Conditional commitments for equity financing were obtained and Vinings
was prepared to close on the transaction in early 1998. Within thirty
days of closing, the general partner of the Sellers terminated the
contract for reasons Vinings believes to be pretextual, in breach of
the contract and not in the best interests of the partners of the
selling partnerships or the shareholders of the Trust.
On February 3, 1998, Vinings commenced an action against the Sellers,
their general partners and a related property management company
seeking specific enforcement of the contract and damages for the
defendant's willful breach of contract, lack of good faith negotiation
and tortious interference in connection with the breach and termination
of the contract. In a related case, the Sellers filed an action on
January 29, 1998 seeking a declaratory judgement that the contract was
not valid, binding and enforceable against them.
On June 3, 1998, a settlement was agreed to between the parties
pursuant to a Settlement Agreement and Mutual Release, the terms of
which are confidential. All pending claims have been dismissed. Amounts
received under the Settlement Agreement and Mutual Release are included
in other income in the accompanying statement of operations.
NOTE 9 - SUPPLEMENTAL CASH FLOW INFORMATION
Vinings paid interest of $650,130 and $399,916 for the six months ended
June 30, 1998 and 1997, respectively.
<PAGE>
NOTE 10 - DISCLOSURE ABOUT FAIR VALUE OF FINANCIAL INSTRUMENTS
Based on interest rates and other pertinent information available to
Vinings as of June 30, 1998, the Trust estimates that the carrying
value of cash and cash equivalents, the mortgage notes payable, the
line of credit, and other liabilities approximate their fair values
when compared to instruments of similar type, terms and maturity.
Disclosure about fair value of financial instruments is based on
pertinent information available to management as of June 30, 1998.
Although management is not aware of any factors that would
significantly affect its estimated fair value amounts, such amounts
have not been comprehensively revalued for purposes of these financial
statements since June 30, 1998.
NOTE 11 - 1997 STOCK OPTION AND INCENTIVE PLAN
At the 1997 annual shareholders meeting held on July 1, 1997, Vinings
adopted the Vinings Investment Properties Trust 1997 Stock Option and
Incentive Plan (the "Plan") in order to provide incentives to officers,
employees, Trustees, and other key persons.
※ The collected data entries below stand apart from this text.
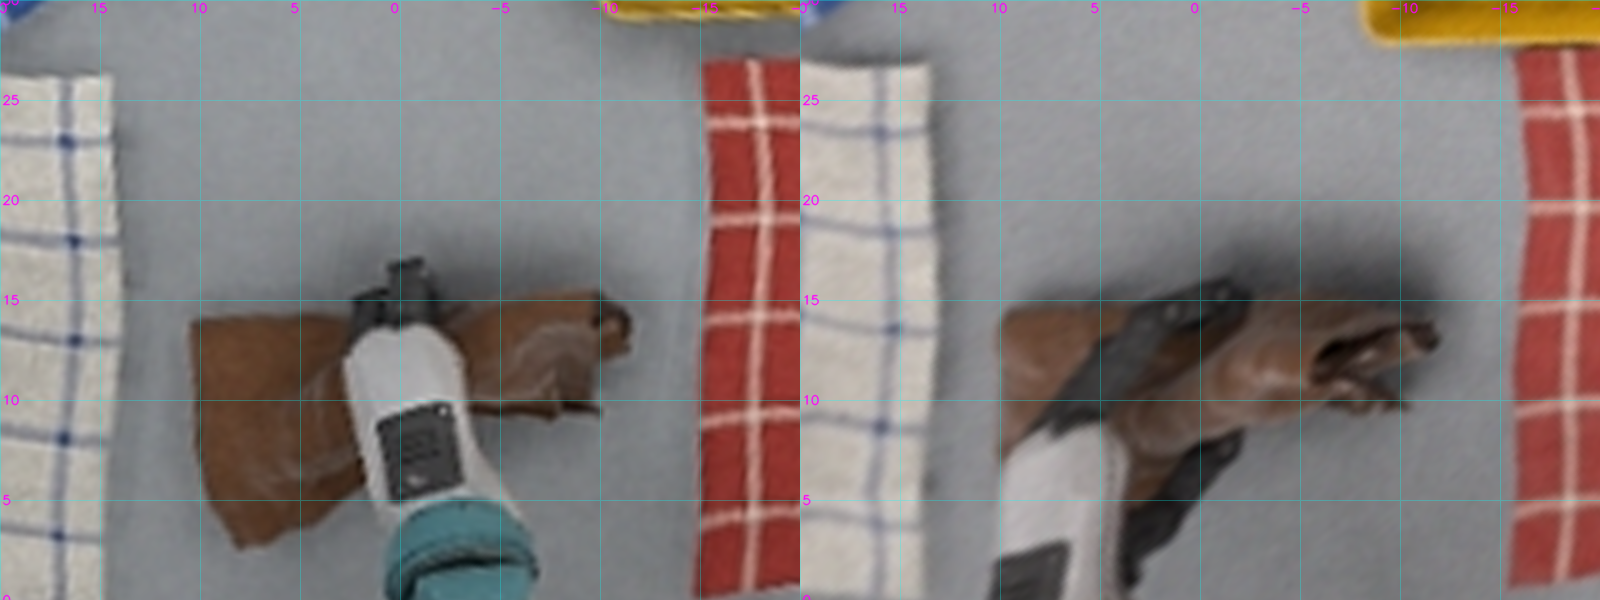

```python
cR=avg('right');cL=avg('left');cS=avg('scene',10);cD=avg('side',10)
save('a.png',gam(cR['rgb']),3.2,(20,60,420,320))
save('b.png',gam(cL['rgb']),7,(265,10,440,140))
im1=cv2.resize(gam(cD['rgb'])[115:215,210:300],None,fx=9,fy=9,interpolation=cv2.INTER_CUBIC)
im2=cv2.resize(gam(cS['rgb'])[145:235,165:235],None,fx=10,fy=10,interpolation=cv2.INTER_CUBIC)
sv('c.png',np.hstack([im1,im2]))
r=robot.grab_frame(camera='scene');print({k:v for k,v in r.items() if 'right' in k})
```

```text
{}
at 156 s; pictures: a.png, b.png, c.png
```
The Plan provides for the
grant of share options, share appreciation rights, restricted and
unrestricted share awards, performance share awards, and dividend
equivalent rights.
Under the Plan, the maximum number of shares that may be reserved and
available for issuance is 10% of the total number of outstanding shares
at any time plus 10% of the number of Units outstanding at any time
that are subject to redemption rights. At June 30, 1998 the total
number of shares available for issuance under the Plan was 132,305.
On July 1, 1997, Vinings granted a total of 26,000 non-qualified share
options (the "1997 Options") to the officers, Trustees and certain key
persons. The 1997 Options are exercisable at a price of $5.00 (based on
a closing sales price of a share of the Trust on the Nasdaq SmallCap
Market on June 30, 1997 of $4.56) and became exercisable in full on
July 9, 1998. No options had been exercised as of June 30, 1998.
On June 9, 1998, Vinings granted a total of 81,250 non-qualified share
options (the "1998 Options") to the officers, Trustees and certain key
persons. The 1998 Options are exercisable at a price of $4.00 (based on
the Fair Market Value of a share of the Trust on the grant date) and
become exercisable in full on June 9, 1999.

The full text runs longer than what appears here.